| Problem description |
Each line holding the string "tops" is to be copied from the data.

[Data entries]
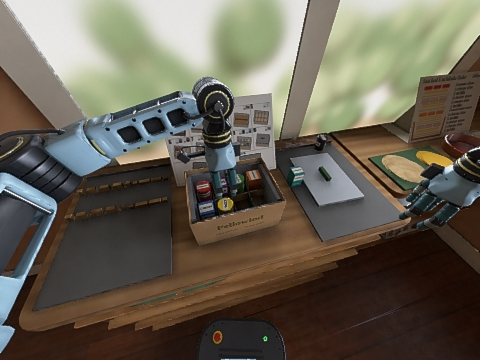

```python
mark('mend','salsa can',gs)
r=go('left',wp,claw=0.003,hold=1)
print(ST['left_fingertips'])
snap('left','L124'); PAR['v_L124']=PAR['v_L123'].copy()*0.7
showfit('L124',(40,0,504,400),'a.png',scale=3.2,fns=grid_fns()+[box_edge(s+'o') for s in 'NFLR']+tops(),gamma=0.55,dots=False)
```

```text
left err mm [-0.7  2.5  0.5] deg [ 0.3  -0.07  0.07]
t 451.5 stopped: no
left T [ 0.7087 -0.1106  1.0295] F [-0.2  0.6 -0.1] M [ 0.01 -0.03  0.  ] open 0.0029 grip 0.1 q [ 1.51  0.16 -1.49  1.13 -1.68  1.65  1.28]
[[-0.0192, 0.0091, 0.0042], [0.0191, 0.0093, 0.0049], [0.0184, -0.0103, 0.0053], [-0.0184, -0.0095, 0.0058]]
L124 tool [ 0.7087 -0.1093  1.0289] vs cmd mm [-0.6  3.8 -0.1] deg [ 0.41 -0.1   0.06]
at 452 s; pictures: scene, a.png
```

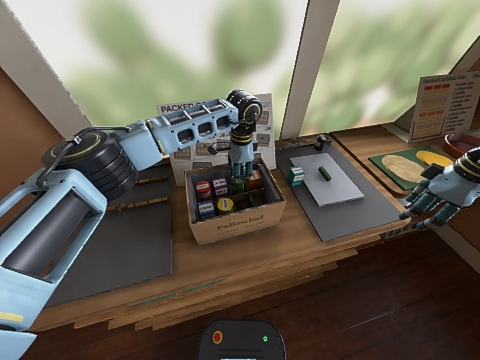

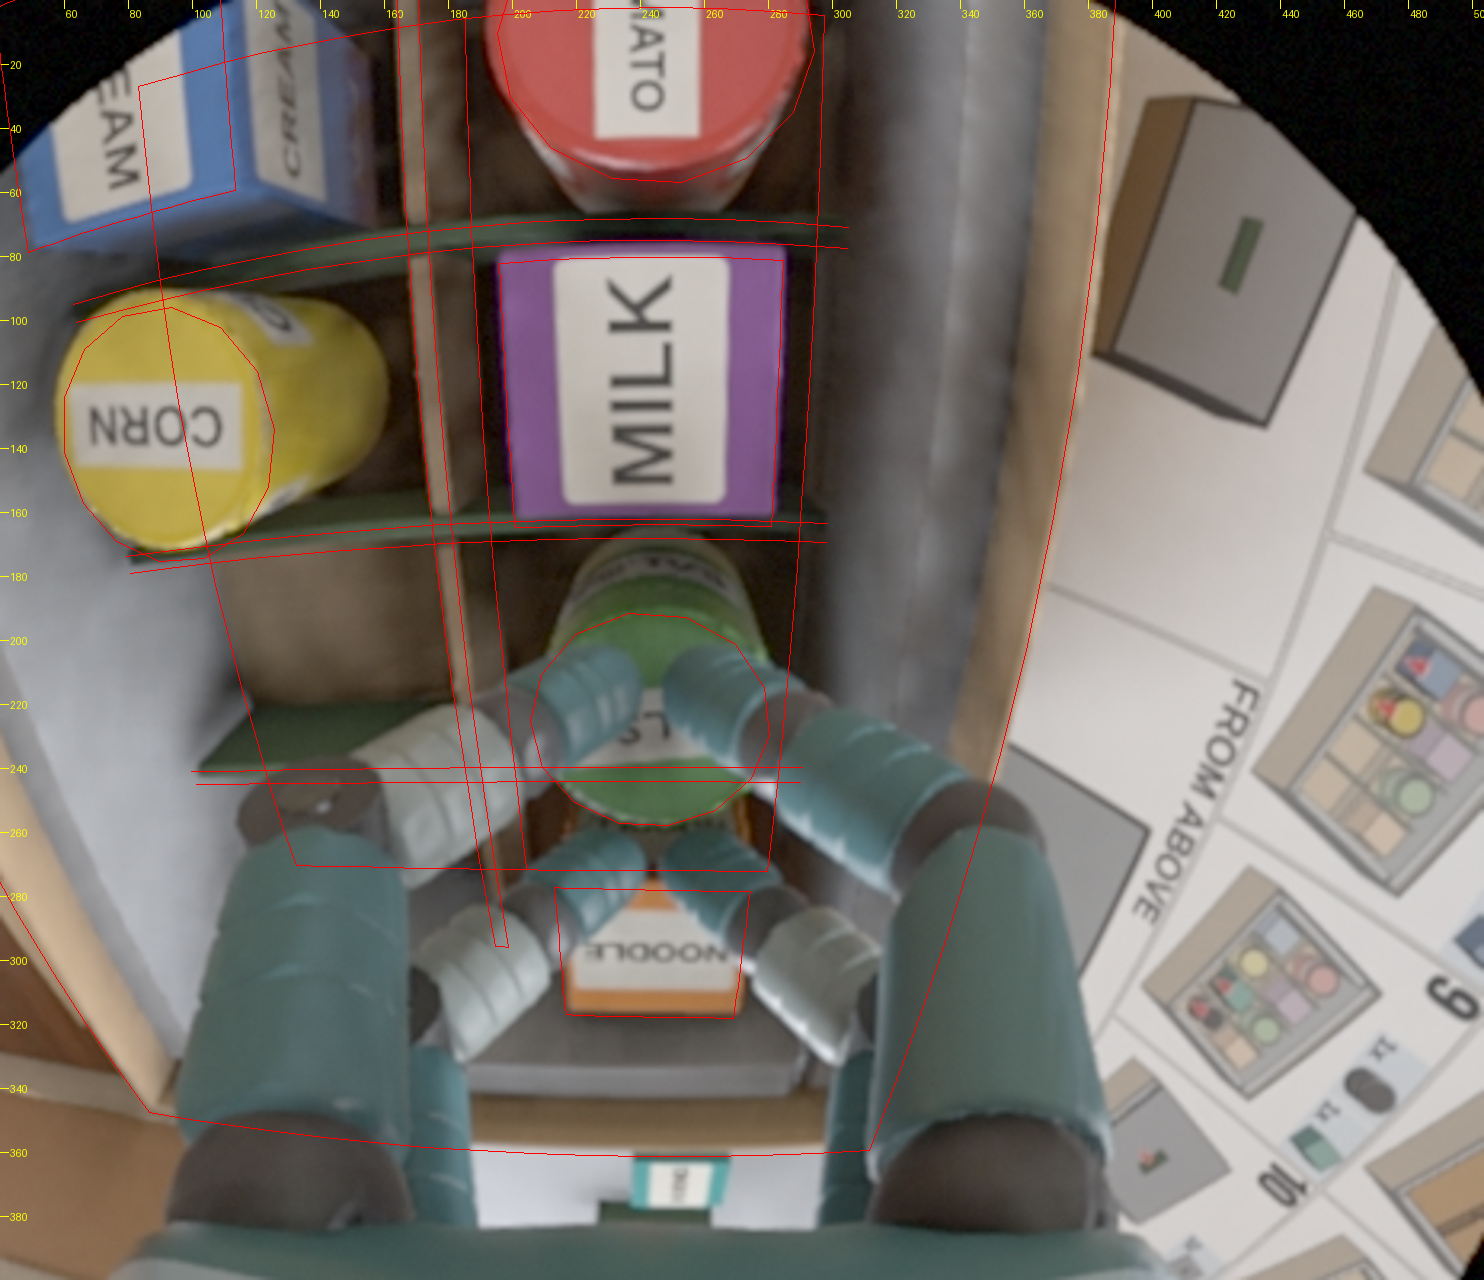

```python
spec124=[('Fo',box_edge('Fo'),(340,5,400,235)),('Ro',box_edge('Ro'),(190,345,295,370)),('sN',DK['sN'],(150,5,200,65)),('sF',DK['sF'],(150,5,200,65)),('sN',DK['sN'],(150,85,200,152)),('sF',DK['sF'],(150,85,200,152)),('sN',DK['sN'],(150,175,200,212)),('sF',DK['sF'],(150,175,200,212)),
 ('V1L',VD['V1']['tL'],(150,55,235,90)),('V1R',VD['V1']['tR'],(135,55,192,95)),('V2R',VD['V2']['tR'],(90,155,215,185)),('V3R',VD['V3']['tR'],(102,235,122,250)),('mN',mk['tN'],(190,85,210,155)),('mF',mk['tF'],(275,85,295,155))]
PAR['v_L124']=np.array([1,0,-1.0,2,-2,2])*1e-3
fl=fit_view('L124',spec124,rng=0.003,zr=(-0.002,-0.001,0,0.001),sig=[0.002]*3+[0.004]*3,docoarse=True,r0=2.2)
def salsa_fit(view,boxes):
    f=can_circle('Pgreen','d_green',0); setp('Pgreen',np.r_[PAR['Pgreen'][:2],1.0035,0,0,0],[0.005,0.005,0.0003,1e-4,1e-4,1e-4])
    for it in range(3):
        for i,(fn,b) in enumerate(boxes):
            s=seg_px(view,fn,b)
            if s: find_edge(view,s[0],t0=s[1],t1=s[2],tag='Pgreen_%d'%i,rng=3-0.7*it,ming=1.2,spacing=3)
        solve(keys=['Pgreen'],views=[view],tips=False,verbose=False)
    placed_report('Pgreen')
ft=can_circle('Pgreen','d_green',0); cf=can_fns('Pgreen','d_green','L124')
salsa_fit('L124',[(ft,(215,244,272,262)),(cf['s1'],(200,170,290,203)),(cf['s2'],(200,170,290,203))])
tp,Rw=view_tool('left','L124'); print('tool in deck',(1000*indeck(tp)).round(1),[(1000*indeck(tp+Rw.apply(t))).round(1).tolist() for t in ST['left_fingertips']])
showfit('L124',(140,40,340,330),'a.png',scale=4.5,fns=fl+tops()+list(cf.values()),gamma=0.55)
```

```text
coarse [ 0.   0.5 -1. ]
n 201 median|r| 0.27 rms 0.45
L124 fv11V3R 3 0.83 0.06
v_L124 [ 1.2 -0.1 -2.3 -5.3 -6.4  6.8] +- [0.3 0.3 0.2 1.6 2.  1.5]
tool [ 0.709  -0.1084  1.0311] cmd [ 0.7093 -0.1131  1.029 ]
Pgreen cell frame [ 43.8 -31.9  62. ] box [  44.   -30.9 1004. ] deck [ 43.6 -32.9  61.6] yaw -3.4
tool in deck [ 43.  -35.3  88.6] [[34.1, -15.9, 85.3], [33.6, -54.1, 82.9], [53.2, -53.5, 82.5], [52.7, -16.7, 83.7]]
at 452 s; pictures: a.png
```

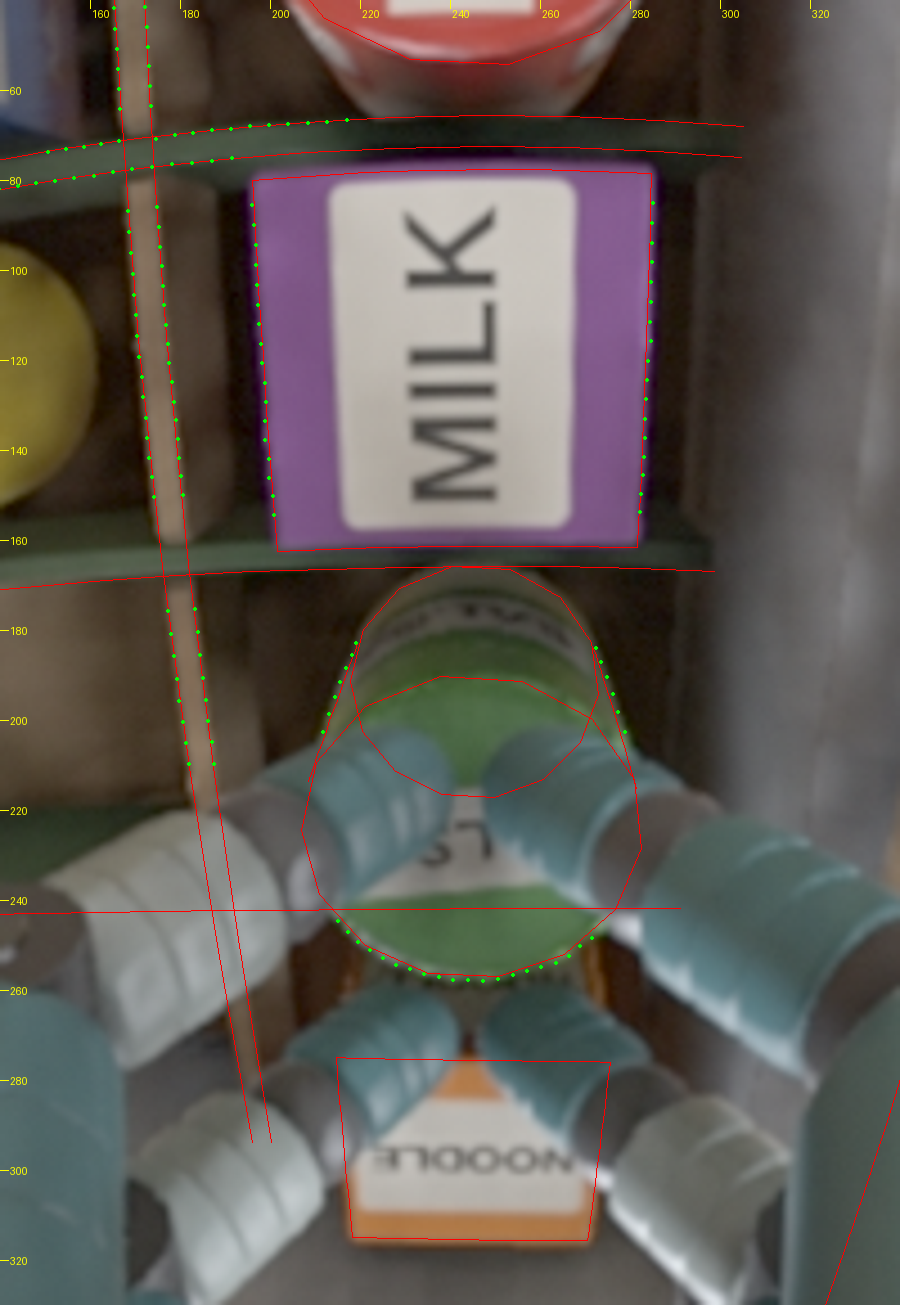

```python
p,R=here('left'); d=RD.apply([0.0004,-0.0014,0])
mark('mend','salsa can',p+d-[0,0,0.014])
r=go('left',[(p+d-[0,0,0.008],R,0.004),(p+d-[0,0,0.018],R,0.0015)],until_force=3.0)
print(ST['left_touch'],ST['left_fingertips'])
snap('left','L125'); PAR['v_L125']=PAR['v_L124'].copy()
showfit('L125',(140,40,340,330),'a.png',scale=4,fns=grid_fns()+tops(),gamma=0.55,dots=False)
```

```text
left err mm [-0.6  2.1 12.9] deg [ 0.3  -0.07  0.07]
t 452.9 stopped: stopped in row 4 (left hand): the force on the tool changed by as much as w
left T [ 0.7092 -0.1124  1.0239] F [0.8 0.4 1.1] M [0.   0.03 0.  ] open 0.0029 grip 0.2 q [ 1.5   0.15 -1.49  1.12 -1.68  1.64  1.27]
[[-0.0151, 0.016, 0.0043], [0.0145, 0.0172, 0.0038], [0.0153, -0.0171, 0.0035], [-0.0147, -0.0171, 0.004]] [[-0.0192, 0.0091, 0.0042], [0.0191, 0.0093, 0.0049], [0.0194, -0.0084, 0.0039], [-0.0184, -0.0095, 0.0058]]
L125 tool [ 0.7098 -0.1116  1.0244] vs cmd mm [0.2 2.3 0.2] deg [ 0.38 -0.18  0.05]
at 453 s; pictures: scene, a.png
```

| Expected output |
showfit('L124',(40,0,504,400),'a.png',scale=3.2,fns=grid_fns()+[box_edge(s+'o') for s in 'NFLR']+tops(),gamma=0.55,dots=False)
showfit('L124',(140,40,340,330),'a.png',scale=4.5,fns=fl+tops()+list(cf.values()),gamma=0.55)
showfit('L125',(140,40,340,330),'a.png',scale=4,fns=grid_fns()+tops(),gamma=0.55,dots=False)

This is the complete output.